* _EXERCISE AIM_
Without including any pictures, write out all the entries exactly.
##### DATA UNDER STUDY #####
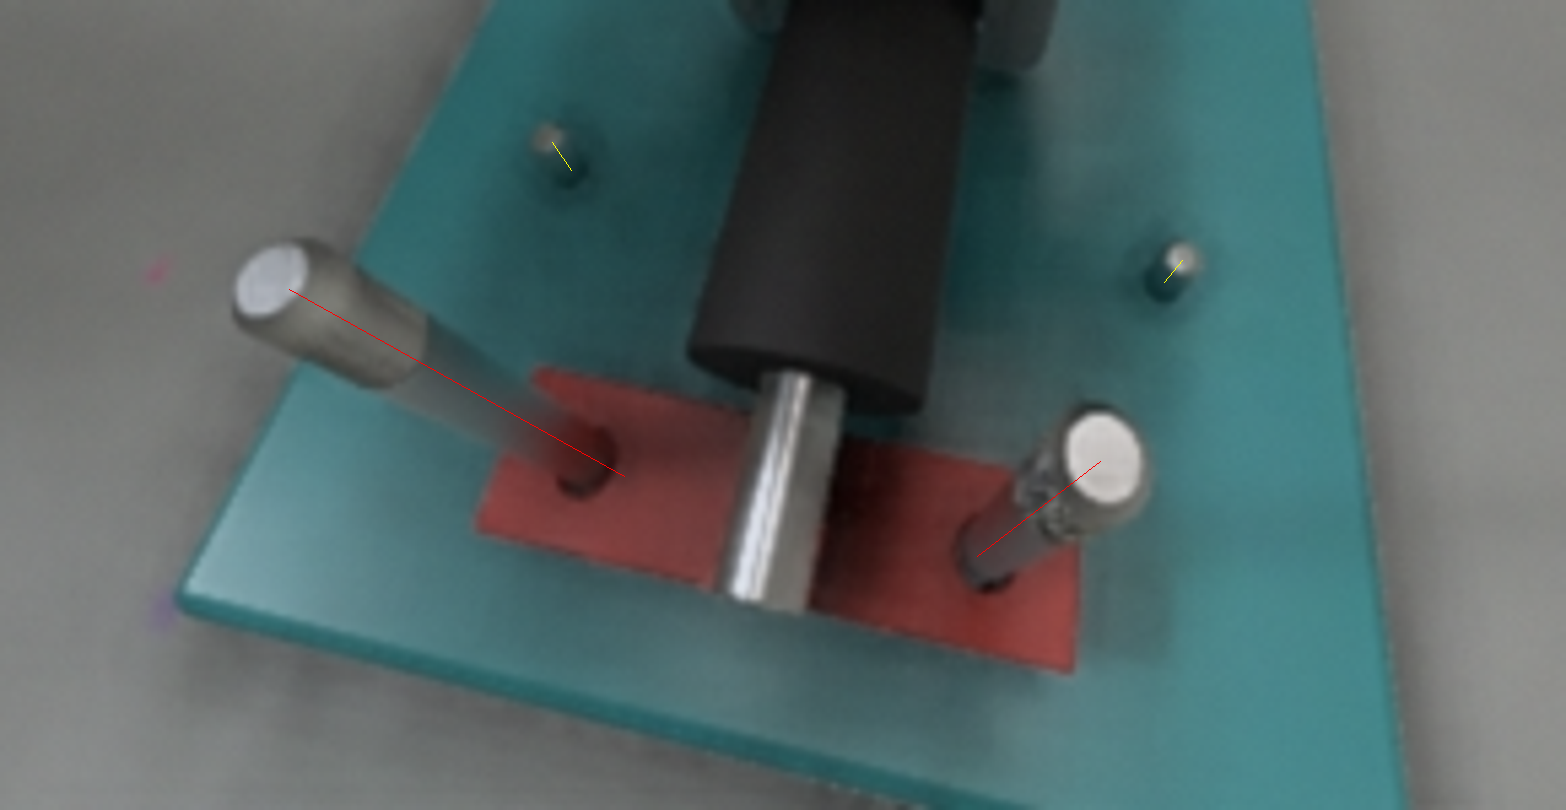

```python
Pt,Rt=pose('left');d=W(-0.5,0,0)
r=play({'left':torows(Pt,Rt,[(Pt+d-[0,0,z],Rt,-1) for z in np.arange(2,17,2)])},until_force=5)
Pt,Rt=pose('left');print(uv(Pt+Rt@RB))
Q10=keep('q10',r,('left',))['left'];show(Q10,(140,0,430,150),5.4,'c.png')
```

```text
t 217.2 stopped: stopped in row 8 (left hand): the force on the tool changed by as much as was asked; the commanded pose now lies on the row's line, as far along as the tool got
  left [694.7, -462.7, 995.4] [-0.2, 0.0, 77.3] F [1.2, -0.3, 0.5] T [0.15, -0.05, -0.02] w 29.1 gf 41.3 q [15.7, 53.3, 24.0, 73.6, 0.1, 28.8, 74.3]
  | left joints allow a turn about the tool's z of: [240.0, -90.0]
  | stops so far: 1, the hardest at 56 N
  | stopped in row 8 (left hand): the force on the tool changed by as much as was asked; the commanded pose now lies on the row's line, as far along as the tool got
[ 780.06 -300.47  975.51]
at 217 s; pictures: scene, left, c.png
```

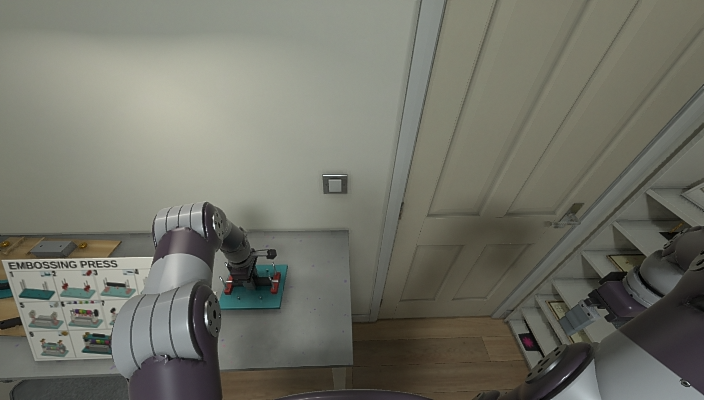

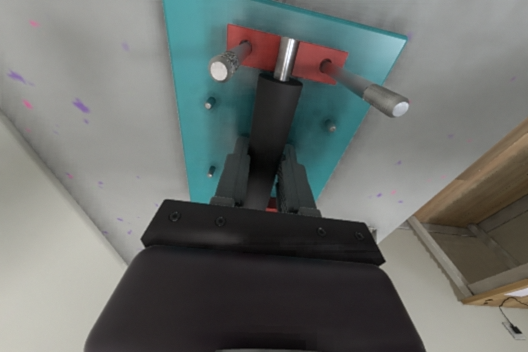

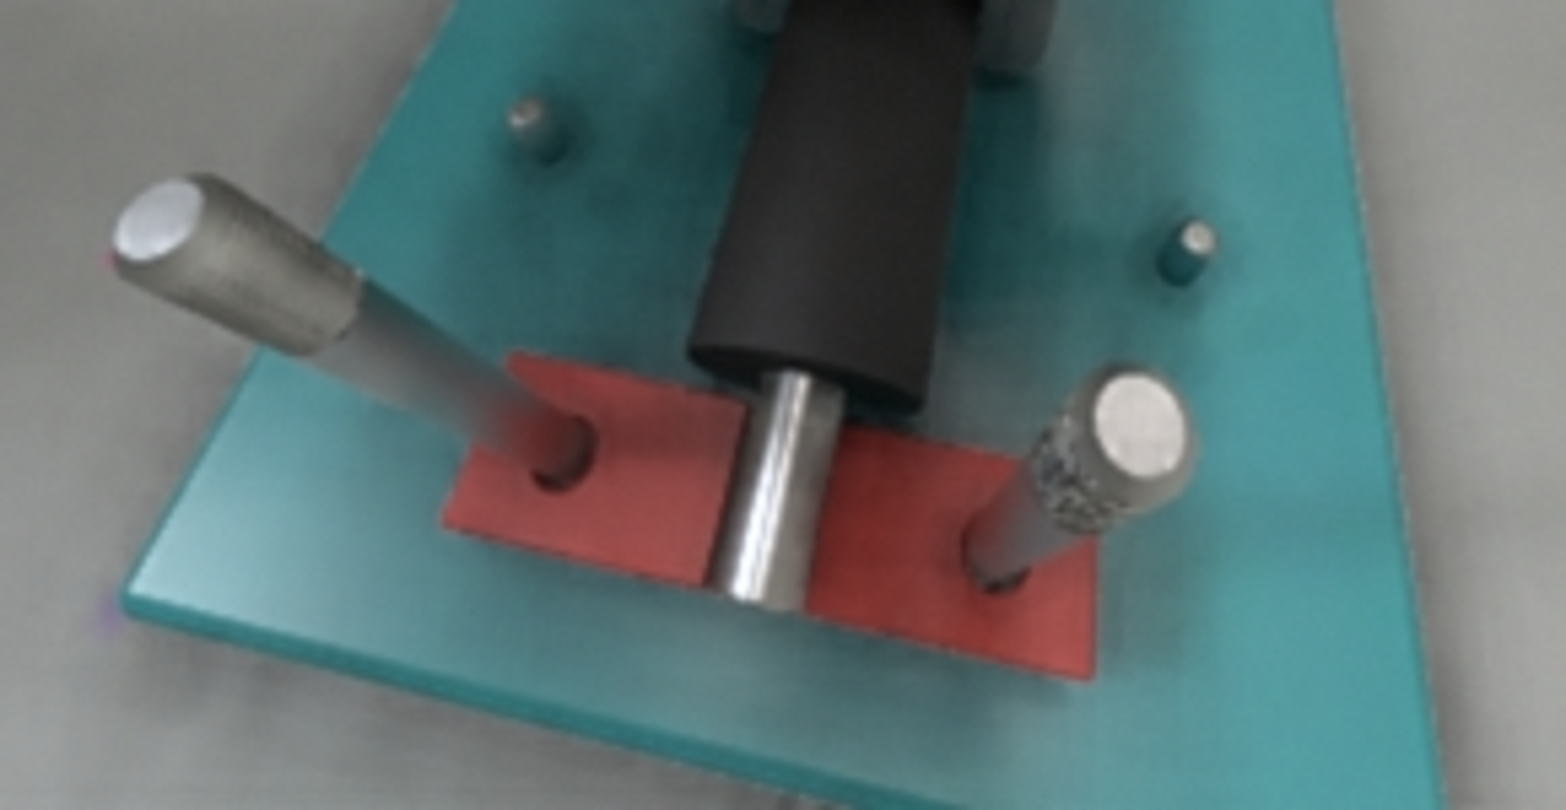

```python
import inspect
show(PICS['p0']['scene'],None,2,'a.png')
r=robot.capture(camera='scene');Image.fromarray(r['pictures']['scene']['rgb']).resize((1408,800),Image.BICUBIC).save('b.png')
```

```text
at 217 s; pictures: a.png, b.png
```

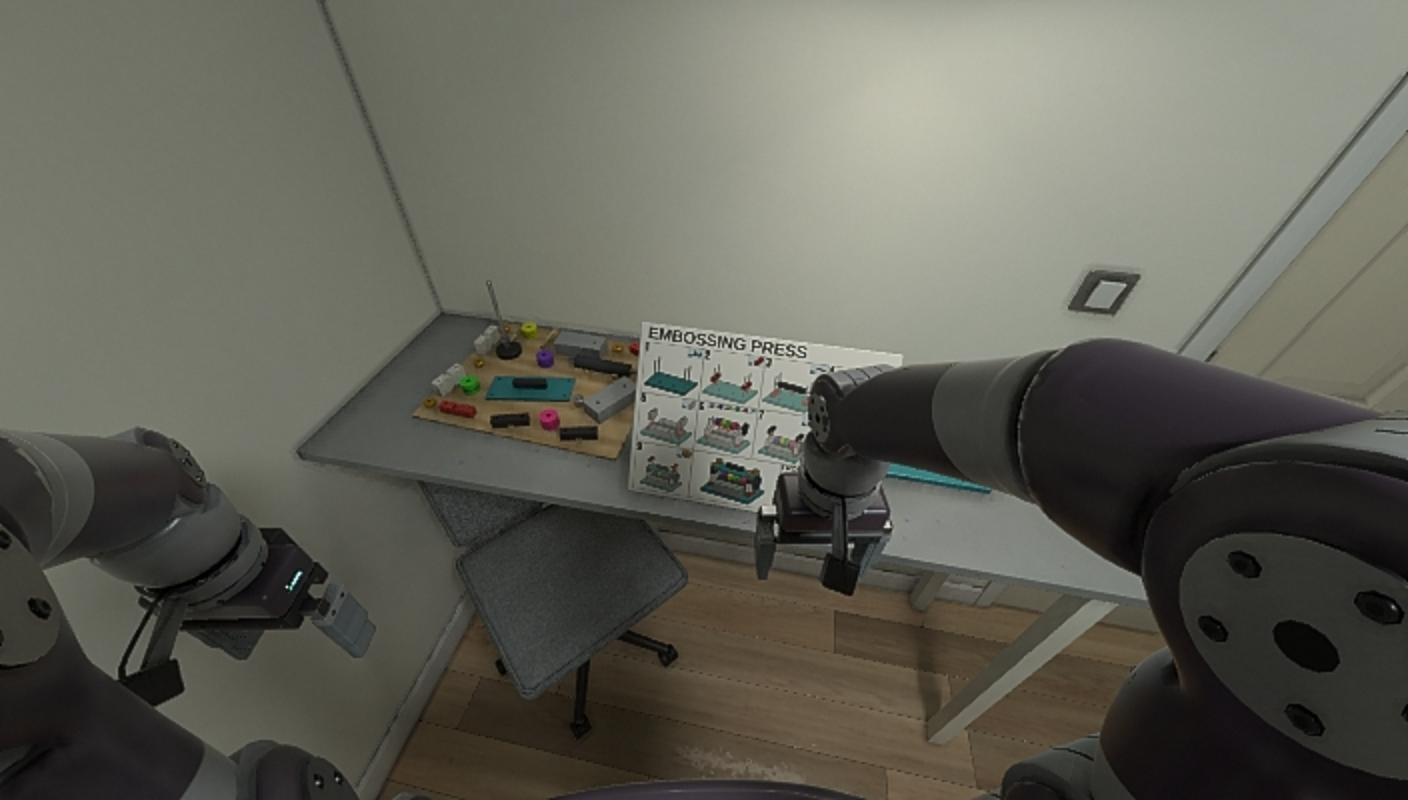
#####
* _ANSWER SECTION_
```python
Pt,Rt=pose('left');d=W(-0.5,0,0)
r=play({'left':torows(Pt,Rt,[(Pt+d-[0,0,z],Rt,-1) for z in np.arange(2,17,2)])},until_force=5)
Pt,Rt=pose('left');print(uv(Pt+Rt@RB))
Q10=keep('q10',r,('left',))['left'];show(Q10,(140,0,430,150),5.4,'c.png')
```

```text
t 217.2 stopped: stopped in row 8 (left hand): the force on the tool changed by as much as was asked; the commanded pose now lies on the row's line, as far along as the tool got
  left [694.7, -462.7, 995.4] [-0.2, 0.0, 77.3] F [1.2, -0.3, 0.5] T [0.15, -0.05, -0.02] w 29.1 gf 41.3 q [15.7, 53.3, 24.0, 73.6, 0.1, 28.8, 74.3]
  | left joints allow a turn about the tool's z of: [240.0, -90.0]
  | stops so far: 1, the hardest at 56 N
  | stopped in row 8 (left hand): the force on the tool changed by as much as was asked; the commanded pose now lies on the row's line, as far along as the tool got
[ 780.06 -300.47  975.51]
at 217 s; pictures: scene, left, c.png
```




```python
import inspect
show(PICS['p0']['scene'],None,2,'a.png')
r=robot.capture(camera='scene');Image.fromarray(r['pictures']['scene']['rgb']).resize((1408,800),Image.BICUBIC).save('b.png')
```

```text
at 217 s; pictures: a.png, b.png
```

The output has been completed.